Обставлены комнаты были попроще, чем гостиная, очевидно они изначально были предназначены для бедных родственников или не самых желанных гостей. Всего комнат было три, все они выходили в общую гостиную, часть которой была отделена тонкой стеной. Там были пустые полки и стояла большая плетеная корзина. В гостиной был обеденный стол, рассчитанный на шестерых человек, в комнатах — простые деревянные кровати, правда, довольно широкие. Шкаф был общий, в гостиной. Еще в гостиной имелось какое-то подобие дивана — большой сундук, крышка которого была обита тканью. За неприметной дверью рядом с чуланом — вход в «санитарный блок», где была баня, помывочная комната и душ. Туалет, судя по всему, во дворе.

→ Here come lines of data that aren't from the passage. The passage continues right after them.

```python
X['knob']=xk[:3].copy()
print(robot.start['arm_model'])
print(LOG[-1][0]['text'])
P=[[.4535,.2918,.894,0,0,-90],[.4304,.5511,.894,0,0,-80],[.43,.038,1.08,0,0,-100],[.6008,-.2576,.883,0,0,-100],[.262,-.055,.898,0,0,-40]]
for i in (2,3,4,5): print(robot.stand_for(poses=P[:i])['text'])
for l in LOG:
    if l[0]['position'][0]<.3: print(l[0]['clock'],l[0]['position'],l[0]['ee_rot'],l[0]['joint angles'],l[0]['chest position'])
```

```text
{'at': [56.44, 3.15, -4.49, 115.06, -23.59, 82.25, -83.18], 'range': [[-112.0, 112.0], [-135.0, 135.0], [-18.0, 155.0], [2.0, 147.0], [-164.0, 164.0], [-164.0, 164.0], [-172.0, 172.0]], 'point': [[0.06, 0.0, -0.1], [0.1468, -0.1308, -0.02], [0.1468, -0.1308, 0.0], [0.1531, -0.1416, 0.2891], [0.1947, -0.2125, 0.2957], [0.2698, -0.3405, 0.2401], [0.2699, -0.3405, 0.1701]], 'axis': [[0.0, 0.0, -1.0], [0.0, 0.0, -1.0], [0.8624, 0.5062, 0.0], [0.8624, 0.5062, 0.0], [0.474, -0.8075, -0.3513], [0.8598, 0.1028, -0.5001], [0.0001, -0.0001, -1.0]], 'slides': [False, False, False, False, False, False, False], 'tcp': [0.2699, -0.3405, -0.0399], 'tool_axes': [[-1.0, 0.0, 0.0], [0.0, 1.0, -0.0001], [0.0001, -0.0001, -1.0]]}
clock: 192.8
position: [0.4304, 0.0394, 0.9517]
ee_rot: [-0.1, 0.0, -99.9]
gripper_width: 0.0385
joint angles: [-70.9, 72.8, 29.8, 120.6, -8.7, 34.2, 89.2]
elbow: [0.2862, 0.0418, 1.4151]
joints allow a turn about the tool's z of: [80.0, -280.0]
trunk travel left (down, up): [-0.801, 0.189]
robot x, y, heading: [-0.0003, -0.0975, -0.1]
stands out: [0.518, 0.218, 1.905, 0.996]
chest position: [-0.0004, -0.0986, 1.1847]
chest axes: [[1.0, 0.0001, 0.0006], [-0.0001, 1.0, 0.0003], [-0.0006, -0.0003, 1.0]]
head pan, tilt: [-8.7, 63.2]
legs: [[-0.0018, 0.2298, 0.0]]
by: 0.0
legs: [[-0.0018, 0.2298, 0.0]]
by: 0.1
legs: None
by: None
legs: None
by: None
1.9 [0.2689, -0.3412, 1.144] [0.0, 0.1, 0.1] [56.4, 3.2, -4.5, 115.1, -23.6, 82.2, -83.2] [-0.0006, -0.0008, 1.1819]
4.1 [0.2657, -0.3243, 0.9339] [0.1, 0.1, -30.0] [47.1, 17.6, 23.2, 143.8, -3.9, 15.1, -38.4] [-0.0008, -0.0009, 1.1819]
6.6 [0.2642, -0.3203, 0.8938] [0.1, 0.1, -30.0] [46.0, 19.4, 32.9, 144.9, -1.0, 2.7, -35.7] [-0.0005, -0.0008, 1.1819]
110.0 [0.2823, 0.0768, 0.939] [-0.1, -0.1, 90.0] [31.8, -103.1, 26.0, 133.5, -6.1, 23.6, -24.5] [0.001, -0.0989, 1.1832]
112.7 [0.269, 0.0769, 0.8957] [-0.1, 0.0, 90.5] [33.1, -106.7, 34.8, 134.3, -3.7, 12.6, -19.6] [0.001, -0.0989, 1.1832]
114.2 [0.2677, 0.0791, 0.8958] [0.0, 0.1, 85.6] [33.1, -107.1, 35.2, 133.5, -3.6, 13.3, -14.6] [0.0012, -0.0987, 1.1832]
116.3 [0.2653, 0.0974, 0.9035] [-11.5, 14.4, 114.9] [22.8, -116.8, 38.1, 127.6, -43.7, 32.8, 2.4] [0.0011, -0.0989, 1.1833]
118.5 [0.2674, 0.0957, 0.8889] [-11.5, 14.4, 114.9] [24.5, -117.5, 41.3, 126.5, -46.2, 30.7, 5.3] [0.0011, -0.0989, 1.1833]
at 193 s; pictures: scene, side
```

И наверняка под каждой кроватью, куда я не заглядывал, стоит ночная ваза.

— Не слишком ли все шоколадно? — спросил я, остановив руку в паре сантиметров от черной глухой портьеры, скрывающей окно.

— Вообще-то… — Бюрократ замялся. — Даже по имперским законам, согласно этому договору, хозяин при нарушении имеет право порезать нас на кусочки, зажарить и съесть, и ему не будет ровным счетом ничего. Подписав это, мы даем ему такое право. Кроме того, меня немного беспокоит это вот… periculo suo. Но я в Сибири человек новый, так что не знаю, насколько это вообще нормальная практика.

— А что ты на меня смотришь, Бюрократ? — Гиена развел руками. — Я такую штуку тоже впервые слышу. Но у меня все равно есть уточнение. Он может попробовать нас порезать на кусочки. Или эти подпись и печать означают, что в случае нарушения мы превратимся в недвижимых болванов?

— Нет, ничего такого, — быстро ответил Бюрократ.

— А можем мы, например, заключить договор на неделю, а если нам не понравится что-то — разорвать его и съехать? — спросила Натаха.

— Ммм… — Бюрократ еще раз посмотрел в бумаги. — Да, точкой отсчета договора каждый раз считается понедельник. И если мы оповестим в субботу, что с понедельника прекращаем взаимоотношения, то…

— Тогда не вижу никаких препятствий, — легкомысленно сказала Натаха. — Давайте подписывать уже, и спать. Я устала, как не бывает. У нас первый этаж, так что в пятницу как-нибудь потерпим без дверей. А серебра у меня отродясь не было…

Я проснулся, как будто меня кто-то ткнул в бок. Вокруг было темно, только откуда-то с улицы доносился обычный утренний шум — кто-то громко болтал, надсадно фырчал мотор машины, в попытках проехать через раскисшую дорогу. Уже утро? А почему тогда темно?

Ах да, шторы… Я сполз с сундука-дивана, на котором меня вчера сморило, наощупь нашел выключатель настенного светильника. Да, точно. Мы вчера подписали договор, вернулись в комнаты, я присел и подумал, что сейчас, пару минут, а потом пойду обратно в универ, разберусь с общагой, но как-то прикрыл глаза…

Кто-то заботливо укрыл меня шерстяным одеялом. Я по очереди заглянул во все три комнаты, послушал ровное дыхание моих друзей.